More efficient farming is bringing a clear payoff for consumers. After steadily rising earlier in this decade, food-price inflation has simply disappeared over the past two years, according to the St. Louis Fed.
More to the point, AI, robotics, and driverless technology are extending well beyond the farm to impact virtually the entire world around us.
From Silicon Valley and Detroit to e-commerce and petrochemicals to facial recognition and biotech, we’re seeing massive investments in AI-powered robotic systems.
And many firms beyond Deere are using M&A as a path to enhance automation. CB Insights says that buyouts of AI firms have soared from $559 million in 2012 to a recent $4.87 billion, a roughly eightfold increase.
And that flurry of deal-making is taking place ahead of a big spike in AI and robotics deployments.

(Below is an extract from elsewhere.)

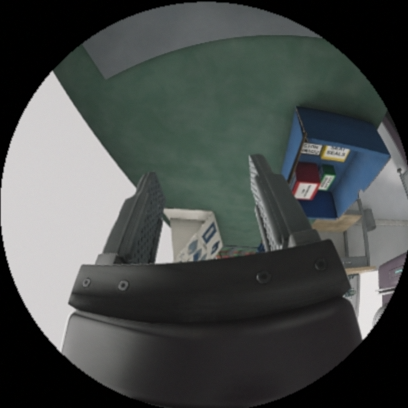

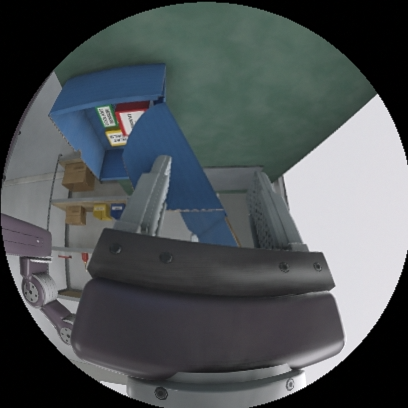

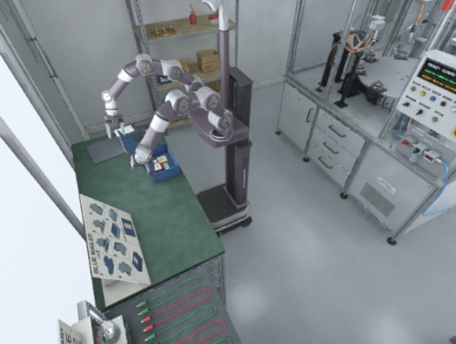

Grand View Research sees spending on such systems rising at a 57% yearly clip through 2025, by which time we’ll be talking about a $58.9 billion market.
How to Play the Trend
When we talked back on June 23, we uncovered a great way to play the growth field of robotics.
I noted that this field is much broader than it sounds – that it contains key elements of the Convergence Economy, including drones, machine vision and learning, semiconductors and sensors, and, of course, AI.
At the time, I predicted that the Robo-Stox Global Robotics & Automation ETF (Nasdaq: ROBO) could double the market’s return.
That may have sounded overly ambitious to you. The truth is… that prediction was conservative.
This terrific ETF has gained 6.6% since that briefing. The S&P 500? It’s ticked up a modest 1.1%.
That means we beat the market by 500%.
Clearly, based on its track record and its robust portfolio, the ROBO is a great way to play the long-term trend in autonomous vehicles, AI-powered robotics, and automation.
Besides counting Deere as a major holding, the fund has 82 more stocks in its lineup. It covers just about every angle. We’re talking everything from 3D printing and chips to drones and massive industrial robots.
The 0.95% expense ratio is higher than I generally like to pay (check out my ETF metrics here). But let’s make an exception here. This fund is especially well-built to capture the field’s sizzling growth
ROBO owns the world’s top automation and robotics firms.
Take a look…
Four Robotic Pioneers
- Daifuku Co. Ltd. (OTC: DAIUF) – This Japanese company builds custom automated factory solutions for clients in e-commerce, food, chemicals, and general industry. Profits have risen at a 23% yearly clip since 2014, and management’s current growth strategy should start to target new markets such as airports that are just now adopting a high use of automation.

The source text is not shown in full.